I'm returning, now, to being tentatively excited, in a very giddy and goofy way, about polyamory. That's a whole loooooong story, (maybe) for another entry. Teeny tiny baby steps there. It's very much in the background... it's not like I'm overflowing with time and resources here, aaaand I am frankly head over heels for Grant lately - though that can be hard, when he's down and distant. Both of us wonder if it would help him, too. It's easy to come up for air in a home managing, kid raising household and realize there's no space in your life to remember you're alive and a human being. If that makes any sense. He's half in a phase of thinking he's gotta work on himself first, and half thinking maybe that would be a way to grow and explore.
*I have PTSD, but it hasn't really bothered me in more than a fleeting way since last fall. For the most part I know how to manage it.
(and/)Or, find out how not long after that entry I felt pretty triggered (haha, how ironic).
That led to some serious two steps forward, one step back personal struggles (challenges? INSURMOUNTABLE BARRIERS I'VE SINCE BEEN CHINKING AWAY AT ONE CRUMB AT A TIME?!) with polyamory, as polyamory in general - even in it's infancy - has a way of highlighting every single thing you didn't know you were avoiding dealing with at once.
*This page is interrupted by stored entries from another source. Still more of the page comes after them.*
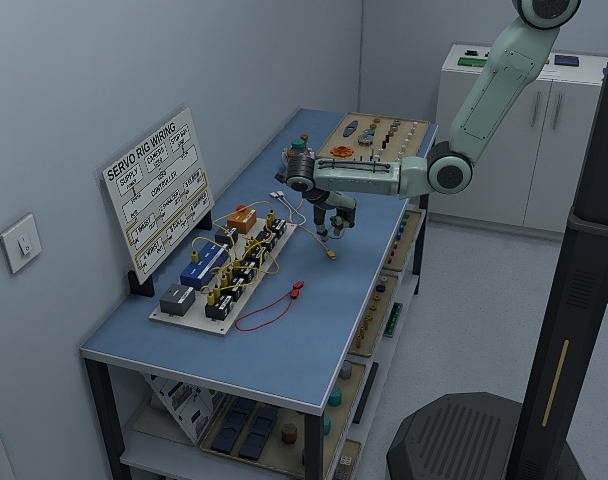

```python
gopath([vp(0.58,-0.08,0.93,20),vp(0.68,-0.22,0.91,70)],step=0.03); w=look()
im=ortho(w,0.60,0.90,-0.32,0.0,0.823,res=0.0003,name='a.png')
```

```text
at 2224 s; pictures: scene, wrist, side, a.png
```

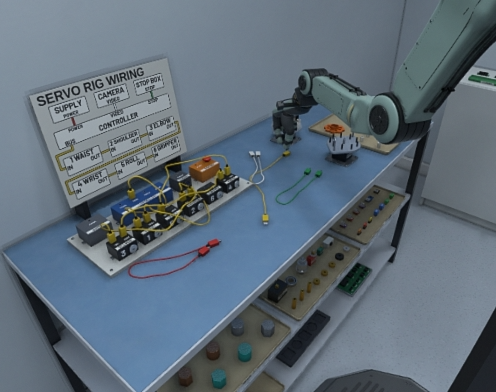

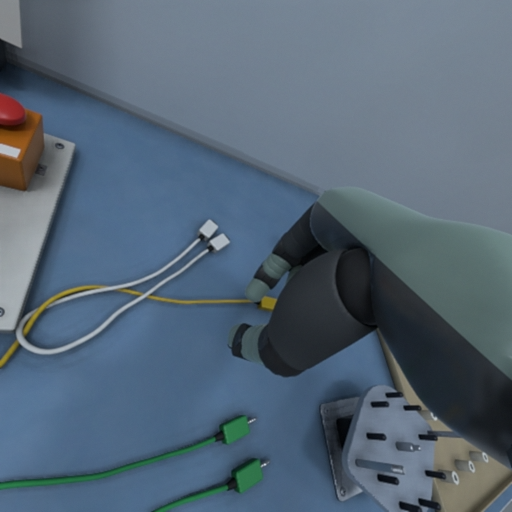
I'm very fortunate to be so deep in a bond that allows for sharing everything patiently, even when that involves stop and starts, and backtracking... Even if we never acted on any of this we know each other so much better, now, and I feel so much closer to him. Paradoxical, I guess, but getting to the "why" underneath every scared and sad feeling is something that's taking us places we might never have gone otherwise. I feel like I'm going to understand life differently and have a different attitude as I get older, because I'm tackling this deep shit inside of me that I've never looked straight at or felt so directly and consciously, before...
I am also pleased to report I can once again take an IQ test without any sense of personal tragedy.
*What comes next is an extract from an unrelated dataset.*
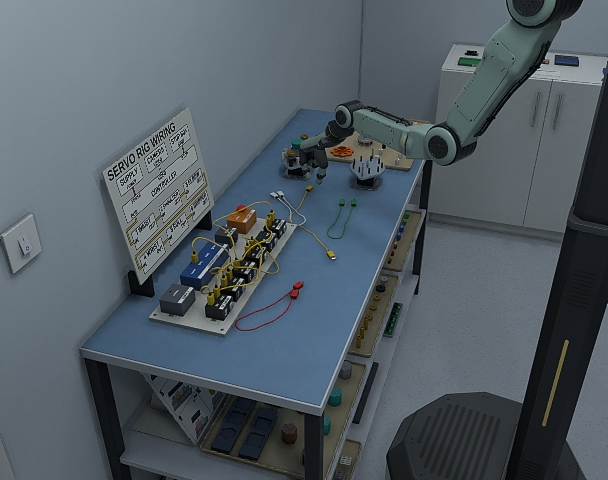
Here are some pics of me and Elise around our neighborhood one weeknight, and some others from a tour G and I took of R.F. Orchids last weekend.
TL;DR - I am on a general broad upswing that involves some hard times and is not a simple curve. I travel this path with a bunch of other people who are also all on varying and irregular (usually) upward slopes. I feel good about life, and also get tired.
I will probably make a way shorter update soon, about apps I'm using and things I've recently cooked. Take heart, if this is just too damned long and convoluted and TMI.